As I said, Apple reportedly knew about this bug almost 18 months ago. This is no minor thing either. We’re talking about a flaw that allows an attacker to see what data is sent between you and your bank, email and anything else. It is an enormous flaw and Apple chose to ignore the very simple fix for well over a year.

To me this is absolutely unacceptable and should be criminal. What motivation did Apple have for leaving this bug in there for so long and not fix it? They knew it would get out eventually and their ignoring of the issue would create a PR nightmare. So there must have been a compelling reason to take that route. 
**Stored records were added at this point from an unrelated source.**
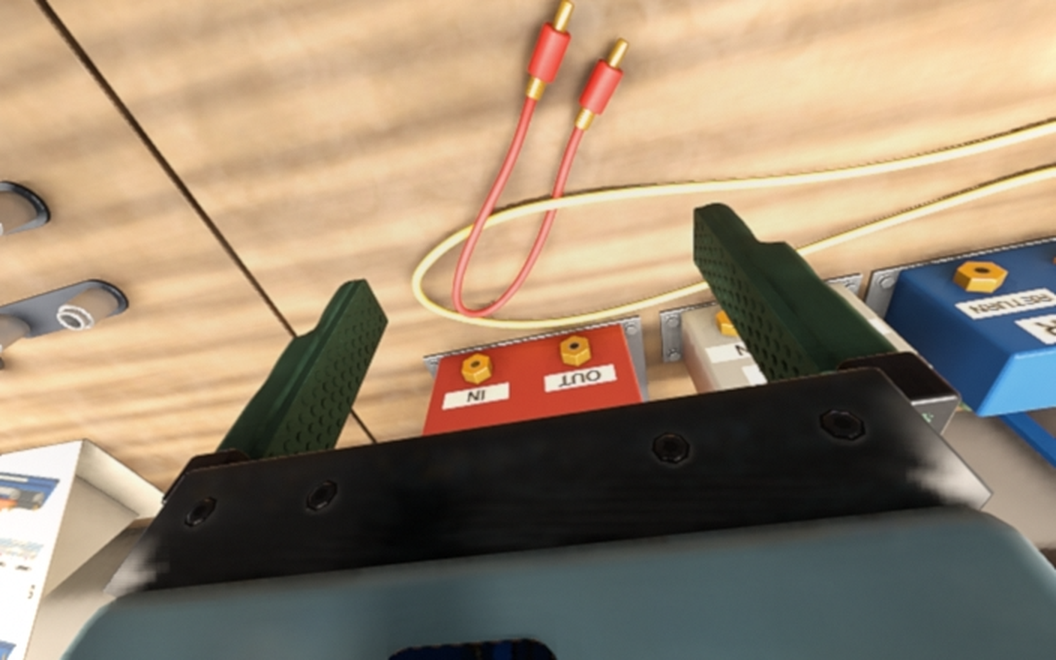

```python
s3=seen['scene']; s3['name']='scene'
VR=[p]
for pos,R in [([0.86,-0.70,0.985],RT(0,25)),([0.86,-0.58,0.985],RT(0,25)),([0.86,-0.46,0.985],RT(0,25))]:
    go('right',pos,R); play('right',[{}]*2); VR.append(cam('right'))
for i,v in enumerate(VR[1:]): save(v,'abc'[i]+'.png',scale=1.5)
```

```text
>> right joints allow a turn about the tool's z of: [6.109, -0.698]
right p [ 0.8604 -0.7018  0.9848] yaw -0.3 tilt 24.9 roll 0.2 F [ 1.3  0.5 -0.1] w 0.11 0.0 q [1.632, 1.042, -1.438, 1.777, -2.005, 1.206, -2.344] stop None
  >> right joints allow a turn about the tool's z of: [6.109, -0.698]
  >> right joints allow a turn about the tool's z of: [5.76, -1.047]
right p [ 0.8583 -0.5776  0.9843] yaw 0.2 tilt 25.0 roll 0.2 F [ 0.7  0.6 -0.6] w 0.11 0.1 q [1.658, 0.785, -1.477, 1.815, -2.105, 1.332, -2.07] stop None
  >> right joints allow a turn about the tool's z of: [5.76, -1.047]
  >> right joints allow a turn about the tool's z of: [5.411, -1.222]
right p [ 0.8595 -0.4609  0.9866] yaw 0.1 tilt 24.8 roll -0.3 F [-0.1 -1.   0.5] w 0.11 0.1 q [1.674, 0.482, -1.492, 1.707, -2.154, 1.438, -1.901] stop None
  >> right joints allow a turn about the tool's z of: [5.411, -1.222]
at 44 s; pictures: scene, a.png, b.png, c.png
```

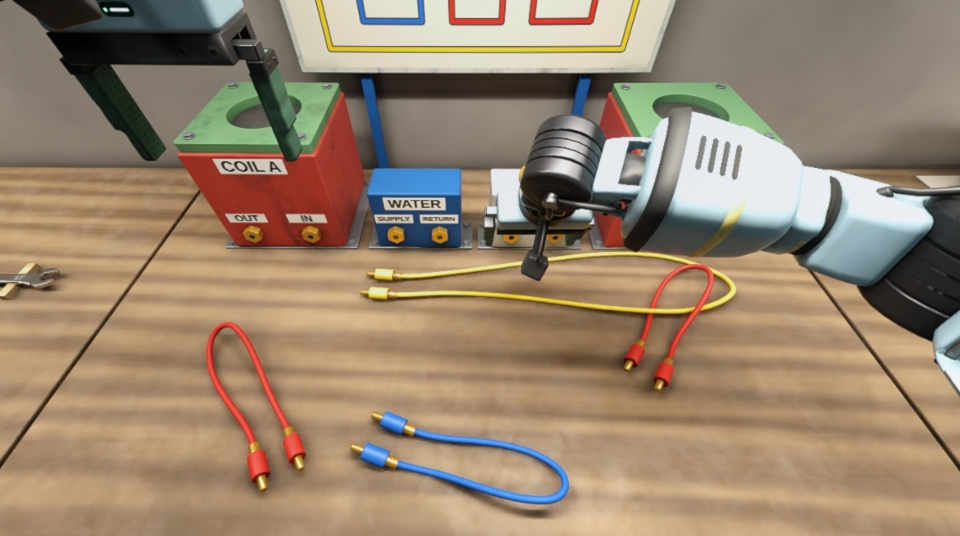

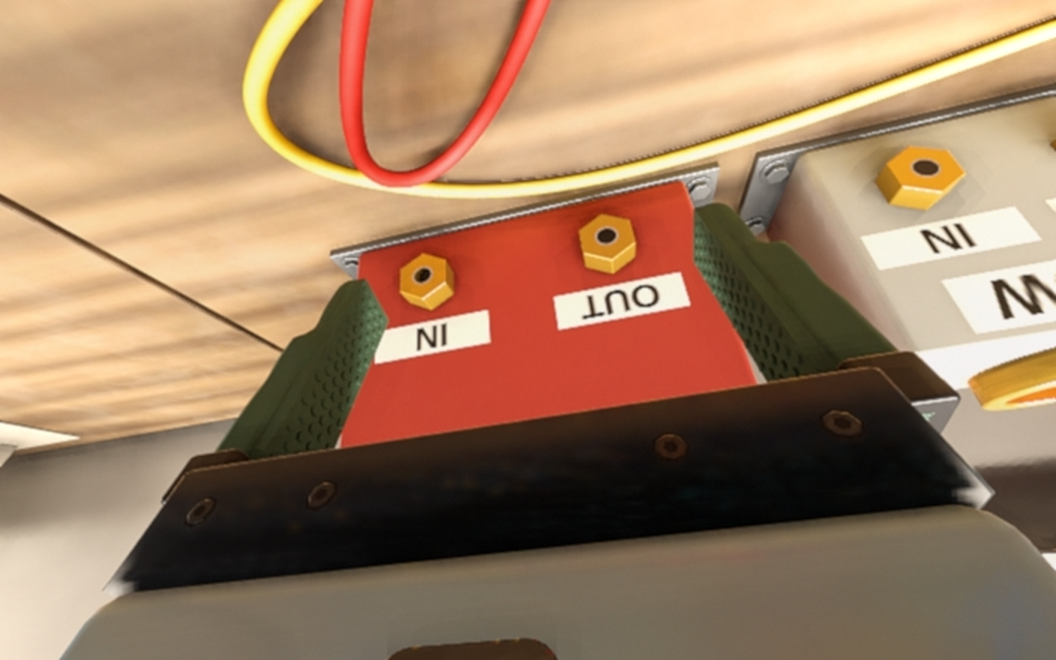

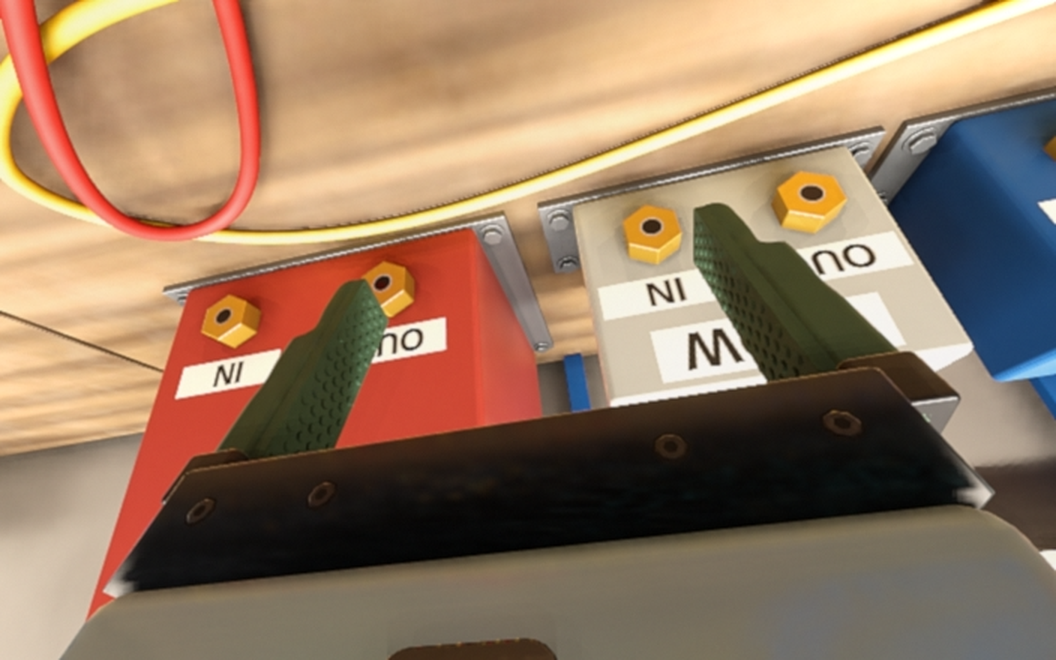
With what we have seen recently with the Target hack and others, this issue can not be swept under the rug. I firmly believe the DOJ should open an investigation into this flaw and why it was let go for so long, and still exposed on one main Apple line of products. Apple isn’t only risking their users privacy, but opened up a huge hole to financial fraud. 
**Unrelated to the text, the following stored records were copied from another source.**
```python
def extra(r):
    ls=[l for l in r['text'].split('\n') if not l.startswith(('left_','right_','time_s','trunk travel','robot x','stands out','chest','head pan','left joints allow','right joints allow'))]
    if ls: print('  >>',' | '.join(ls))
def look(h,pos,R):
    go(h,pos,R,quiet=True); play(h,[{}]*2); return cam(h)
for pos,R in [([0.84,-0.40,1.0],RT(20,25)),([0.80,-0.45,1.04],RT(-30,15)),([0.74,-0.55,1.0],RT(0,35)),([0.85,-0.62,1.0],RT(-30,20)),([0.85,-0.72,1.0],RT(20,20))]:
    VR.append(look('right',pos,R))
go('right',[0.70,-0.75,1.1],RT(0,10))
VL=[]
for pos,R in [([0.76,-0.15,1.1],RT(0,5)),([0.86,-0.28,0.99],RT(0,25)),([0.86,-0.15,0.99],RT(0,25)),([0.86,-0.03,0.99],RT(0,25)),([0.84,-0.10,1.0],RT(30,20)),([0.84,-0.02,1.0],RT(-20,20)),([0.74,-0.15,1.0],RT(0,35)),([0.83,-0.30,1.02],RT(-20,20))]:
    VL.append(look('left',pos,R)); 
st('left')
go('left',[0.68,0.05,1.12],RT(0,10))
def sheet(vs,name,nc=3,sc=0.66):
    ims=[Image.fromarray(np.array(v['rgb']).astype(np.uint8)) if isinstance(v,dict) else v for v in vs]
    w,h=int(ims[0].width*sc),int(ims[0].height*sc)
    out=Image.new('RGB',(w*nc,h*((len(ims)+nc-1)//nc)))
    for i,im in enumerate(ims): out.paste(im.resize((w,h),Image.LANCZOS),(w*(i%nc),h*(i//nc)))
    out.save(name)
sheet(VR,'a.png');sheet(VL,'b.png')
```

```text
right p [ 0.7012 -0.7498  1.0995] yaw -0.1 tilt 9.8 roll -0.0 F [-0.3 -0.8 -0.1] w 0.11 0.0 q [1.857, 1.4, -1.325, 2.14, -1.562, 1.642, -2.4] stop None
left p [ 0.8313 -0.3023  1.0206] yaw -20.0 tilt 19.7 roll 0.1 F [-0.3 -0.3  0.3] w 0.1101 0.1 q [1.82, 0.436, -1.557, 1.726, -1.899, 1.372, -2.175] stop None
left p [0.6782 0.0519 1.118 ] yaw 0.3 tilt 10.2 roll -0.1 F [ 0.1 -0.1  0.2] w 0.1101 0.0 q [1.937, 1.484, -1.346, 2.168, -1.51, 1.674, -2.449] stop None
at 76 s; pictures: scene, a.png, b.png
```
If the DOJ won’t look into this, then I wonder if we may see some civil action. Like I said, this just developed over the weekend, so I can see the story growing even more in the coming days and attorneys to start asking questions. Perhaps someone in the Congress should also do the same. 
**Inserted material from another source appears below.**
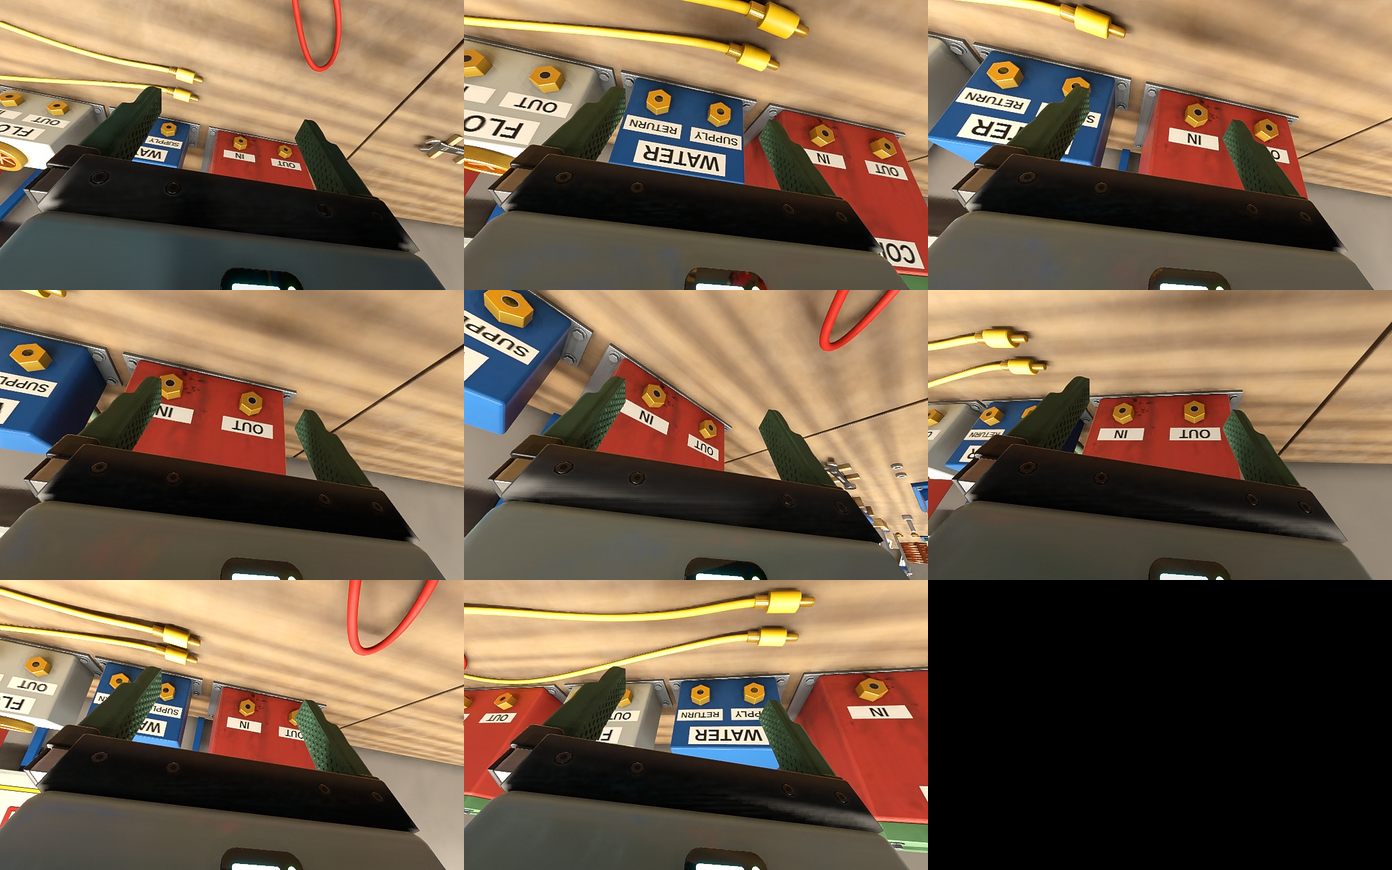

The final thing I’m sitting here wondering as I write this, is how would this be handled if it was Microsoft instead of Apple? We know that the legal minds love going after Microsoft and I got a feeling we would already be hearing rumblings of lawsuits and legal action. Shouldn’t Apple be held to the same standards?

I know this has greatly reduced my trust in Apple and you would be a fool if it didn’t do the same to you. Apple really needs to answer for this, and if they don’t then hopefully the consumers will show their outrage by not purchasing their products. That is the only hope we may have in our free market society.